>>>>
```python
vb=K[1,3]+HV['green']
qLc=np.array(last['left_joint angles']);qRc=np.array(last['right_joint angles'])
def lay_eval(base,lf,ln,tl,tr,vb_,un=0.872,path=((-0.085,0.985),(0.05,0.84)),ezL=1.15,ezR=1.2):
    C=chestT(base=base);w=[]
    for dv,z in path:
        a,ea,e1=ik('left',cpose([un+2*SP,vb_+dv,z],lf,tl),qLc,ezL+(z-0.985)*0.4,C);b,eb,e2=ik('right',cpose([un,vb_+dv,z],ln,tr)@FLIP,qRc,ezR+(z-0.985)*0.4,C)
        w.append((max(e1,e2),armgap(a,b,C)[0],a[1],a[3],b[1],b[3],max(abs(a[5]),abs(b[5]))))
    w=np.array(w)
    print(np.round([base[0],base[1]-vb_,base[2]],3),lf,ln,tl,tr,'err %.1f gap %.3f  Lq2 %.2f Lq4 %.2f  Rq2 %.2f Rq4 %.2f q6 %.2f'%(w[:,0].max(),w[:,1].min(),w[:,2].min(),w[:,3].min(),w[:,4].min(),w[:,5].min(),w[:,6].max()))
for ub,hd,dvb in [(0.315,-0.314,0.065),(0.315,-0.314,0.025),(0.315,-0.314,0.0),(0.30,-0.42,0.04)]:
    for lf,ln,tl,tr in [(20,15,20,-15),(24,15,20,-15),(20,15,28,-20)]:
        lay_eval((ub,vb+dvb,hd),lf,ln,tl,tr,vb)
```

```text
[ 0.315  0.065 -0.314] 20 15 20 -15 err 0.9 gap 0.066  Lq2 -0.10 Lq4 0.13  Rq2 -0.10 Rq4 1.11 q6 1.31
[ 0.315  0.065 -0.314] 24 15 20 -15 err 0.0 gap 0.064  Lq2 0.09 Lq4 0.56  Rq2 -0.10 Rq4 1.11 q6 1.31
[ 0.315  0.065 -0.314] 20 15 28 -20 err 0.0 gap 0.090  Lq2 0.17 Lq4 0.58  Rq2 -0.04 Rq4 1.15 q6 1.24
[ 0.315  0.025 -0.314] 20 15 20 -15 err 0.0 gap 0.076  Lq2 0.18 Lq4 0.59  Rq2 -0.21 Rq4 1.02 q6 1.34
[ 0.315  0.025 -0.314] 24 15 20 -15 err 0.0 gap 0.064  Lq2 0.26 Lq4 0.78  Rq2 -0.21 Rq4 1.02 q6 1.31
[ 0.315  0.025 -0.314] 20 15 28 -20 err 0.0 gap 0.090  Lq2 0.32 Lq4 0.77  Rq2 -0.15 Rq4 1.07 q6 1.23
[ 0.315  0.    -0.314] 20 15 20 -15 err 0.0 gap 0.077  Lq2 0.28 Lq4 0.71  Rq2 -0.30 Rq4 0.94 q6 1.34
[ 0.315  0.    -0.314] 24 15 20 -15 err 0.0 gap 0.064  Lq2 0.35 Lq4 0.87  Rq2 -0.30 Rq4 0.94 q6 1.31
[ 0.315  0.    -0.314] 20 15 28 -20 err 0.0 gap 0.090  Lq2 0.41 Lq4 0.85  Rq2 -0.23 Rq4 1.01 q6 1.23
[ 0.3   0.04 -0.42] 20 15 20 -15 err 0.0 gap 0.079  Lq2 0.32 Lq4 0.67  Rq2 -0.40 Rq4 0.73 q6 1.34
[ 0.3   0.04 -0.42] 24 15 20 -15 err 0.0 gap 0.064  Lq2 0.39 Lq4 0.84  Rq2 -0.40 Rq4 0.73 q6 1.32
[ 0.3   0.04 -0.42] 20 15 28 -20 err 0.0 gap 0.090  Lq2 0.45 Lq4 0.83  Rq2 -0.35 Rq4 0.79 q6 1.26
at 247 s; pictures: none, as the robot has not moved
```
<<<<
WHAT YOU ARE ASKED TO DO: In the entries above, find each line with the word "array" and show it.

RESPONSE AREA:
qLc=np.array(last['left_joint angles']);qRc=np.array(last['right_joint angles'])
    w=np.array(w)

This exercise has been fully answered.